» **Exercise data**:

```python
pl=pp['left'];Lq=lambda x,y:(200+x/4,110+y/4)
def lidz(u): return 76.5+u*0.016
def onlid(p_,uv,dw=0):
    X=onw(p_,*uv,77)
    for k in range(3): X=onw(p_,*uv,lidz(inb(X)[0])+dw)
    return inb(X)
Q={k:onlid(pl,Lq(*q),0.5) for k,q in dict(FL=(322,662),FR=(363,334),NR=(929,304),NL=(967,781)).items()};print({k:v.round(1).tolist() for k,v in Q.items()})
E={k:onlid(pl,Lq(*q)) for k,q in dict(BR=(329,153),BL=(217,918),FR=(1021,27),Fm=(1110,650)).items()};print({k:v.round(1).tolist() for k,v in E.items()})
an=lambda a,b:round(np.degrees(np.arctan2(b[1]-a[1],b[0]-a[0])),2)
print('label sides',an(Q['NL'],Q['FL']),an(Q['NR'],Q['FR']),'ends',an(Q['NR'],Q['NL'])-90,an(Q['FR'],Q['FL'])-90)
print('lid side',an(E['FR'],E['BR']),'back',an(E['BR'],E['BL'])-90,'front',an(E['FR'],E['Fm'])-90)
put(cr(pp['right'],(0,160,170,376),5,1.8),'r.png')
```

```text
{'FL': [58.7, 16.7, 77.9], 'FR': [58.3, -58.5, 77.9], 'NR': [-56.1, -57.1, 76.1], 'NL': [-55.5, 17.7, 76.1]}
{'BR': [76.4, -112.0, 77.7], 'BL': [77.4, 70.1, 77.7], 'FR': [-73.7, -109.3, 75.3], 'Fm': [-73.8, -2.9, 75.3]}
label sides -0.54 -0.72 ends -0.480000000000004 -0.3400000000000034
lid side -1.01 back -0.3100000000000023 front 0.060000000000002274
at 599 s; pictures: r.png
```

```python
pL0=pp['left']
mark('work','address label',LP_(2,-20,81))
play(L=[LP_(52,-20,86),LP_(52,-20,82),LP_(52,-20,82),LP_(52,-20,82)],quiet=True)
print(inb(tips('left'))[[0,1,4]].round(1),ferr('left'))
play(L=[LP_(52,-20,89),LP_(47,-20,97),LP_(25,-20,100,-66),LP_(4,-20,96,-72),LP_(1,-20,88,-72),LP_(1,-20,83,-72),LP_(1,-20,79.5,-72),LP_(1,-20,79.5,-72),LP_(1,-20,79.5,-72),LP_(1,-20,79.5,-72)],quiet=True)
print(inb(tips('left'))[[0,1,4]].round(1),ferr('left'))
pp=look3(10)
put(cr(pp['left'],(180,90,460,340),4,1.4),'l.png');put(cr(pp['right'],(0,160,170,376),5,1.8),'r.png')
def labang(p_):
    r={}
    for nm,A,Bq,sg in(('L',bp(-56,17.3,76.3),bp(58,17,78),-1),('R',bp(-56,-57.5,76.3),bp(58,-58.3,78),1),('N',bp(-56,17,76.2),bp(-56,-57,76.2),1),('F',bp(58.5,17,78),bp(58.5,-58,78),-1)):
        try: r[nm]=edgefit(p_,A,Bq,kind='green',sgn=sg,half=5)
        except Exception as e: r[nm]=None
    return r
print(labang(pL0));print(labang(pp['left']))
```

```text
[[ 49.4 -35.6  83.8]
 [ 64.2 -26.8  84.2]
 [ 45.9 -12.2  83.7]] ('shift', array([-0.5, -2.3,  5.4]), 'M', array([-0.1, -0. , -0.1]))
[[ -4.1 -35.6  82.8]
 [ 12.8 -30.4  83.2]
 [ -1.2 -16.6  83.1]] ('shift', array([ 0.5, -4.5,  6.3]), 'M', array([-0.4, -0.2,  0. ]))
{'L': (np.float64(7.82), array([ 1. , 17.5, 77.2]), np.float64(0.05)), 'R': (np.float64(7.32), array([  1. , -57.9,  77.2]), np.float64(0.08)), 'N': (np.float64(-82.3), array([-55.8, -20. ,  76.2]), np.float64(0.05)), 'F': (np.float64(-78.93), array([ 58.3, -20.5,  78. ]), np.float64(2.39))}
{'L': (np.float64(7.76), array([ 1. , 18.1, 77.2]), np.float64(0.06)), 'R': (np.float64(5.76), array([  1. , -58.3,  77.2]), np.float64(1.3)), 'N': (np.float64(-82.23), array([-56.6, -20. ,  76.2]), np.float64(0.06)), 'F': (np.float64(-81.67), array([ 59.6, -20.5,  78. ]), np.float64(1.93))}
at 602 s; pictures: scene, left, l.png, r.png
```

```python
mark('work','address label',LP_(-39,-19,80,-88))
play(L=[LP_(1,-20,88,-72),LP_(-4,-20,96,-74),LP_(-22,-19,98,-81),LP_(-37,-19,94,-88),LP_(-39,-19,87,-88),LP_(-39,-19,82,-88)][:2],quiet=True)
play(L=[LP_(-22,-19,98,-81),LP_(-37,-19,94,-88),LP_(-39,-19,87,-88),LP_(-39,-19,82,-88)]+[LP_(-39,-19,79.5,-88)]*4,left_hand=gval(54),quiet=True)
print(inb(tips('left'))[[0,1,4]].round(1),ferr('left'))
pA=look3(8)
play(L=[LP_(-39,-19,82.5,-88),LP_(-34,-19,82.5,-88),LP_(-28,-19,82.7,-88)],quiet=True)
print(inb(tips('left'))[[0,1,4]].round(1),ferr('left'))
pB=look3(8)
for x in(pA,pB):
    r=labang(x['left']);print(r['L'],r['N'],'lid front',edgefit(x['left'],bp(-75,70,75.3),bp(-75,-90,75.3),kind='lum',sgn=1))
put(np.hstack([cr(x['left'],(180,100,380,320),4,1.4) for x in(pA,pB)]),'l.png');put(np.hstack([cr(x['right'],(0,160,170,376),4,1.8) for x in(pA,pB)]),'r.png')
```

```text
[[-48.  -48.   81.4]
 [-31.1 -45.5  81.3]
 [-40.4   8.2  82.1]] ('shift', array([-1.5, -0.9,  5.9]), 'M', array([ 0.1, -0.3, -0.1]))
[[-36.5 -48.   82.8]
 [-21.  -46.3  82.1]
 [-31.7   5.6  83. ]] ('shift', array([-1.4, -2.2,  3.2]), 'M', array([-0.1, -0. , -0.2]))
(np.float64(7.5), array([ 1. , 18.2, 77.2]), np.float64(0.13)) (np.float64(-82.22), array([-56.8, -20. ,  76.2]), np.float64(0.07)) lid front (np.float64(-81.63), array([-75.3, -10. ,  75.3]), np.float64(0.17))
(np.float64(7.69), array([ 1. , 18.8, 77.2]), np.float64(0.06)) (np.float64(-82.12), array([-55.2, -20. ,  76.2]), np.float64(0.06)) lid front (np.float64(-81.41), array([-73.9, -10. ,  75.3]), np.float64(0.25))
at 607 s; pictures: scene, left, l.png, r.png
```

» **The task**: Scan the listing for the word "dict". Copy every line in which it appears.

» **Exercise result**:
Q={k:onlid(pl,Lq(*q),0.5) for k,q in dict(FL=(322,662),FR=(363,334),NR=(929,304),NL=(967,781)).items()};print({k:v.round(1).tolist() for k,v in Q.items()})
E={k:onlid(pl,Lq(*q)) for k,q in dict(BR=(329,153),BL=(217,918),FR=(1021,27),Fm=(1110,650)).items()};print({k:v.round(1).tolist() for k,v in E.items()})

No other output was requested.